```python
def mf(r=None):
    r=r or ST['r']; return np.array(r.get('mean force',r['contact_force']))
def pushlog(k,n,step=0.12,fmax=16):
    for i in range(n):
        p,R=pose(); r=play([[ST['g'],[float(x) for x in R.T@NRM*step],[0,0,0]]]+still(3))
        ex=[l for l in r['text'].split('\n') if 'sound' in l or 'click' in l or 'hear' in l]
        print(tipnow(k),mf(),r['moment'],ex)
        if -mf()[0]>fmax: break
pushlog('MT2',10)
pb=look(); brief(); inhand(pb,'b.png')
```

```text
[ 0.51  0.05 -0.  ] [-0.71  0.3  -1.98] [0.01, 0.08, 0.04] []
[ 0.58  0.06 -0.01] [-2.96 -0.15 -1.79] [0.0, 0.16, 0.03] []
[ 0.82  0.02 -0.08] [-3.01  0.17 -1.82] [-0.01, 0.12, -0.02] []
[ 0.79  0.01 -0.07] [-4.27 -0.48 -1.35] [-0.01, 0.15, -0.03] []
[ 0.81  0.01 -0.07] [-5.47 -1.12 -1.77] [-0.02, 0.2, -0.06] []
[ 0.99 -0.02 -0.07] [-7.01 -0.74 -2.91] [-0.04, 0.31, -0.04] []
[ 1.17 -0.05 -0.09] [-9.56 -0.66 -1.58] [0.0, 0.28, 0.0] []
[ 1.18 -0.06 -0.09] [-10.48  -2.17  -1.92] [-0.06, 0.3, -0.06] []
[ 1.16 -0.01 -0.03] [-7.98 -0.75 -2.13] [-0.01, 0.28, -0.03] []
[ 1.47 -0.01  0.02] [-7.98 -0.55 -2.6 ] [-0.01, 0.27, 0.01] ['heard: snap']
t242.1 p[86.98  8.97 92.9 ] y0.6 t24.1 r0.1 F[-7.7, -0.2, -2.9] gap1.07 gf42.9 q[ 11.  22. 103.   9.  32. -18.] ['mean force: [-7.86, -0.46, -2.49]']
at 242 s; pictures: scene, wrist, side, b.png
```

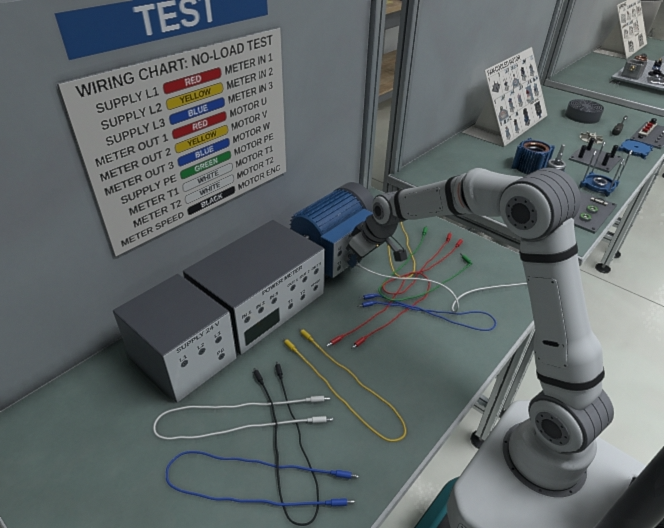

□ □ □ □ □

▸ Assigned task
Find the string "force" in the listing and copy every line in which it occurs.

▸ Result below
    r=r or ST['r']; return np.array(r.get('mean force',r['contact_force']))
t242.1 p[86.98  8.97 92.9 ] y0.6 t24.1 r0.1 F[-7.7, -0.2, -2.9] gap1.07 gf42.9 q[ 11.  22. 103.   9.  32. -18.] ['mean force: [-7.86, -0.46, -2.49]']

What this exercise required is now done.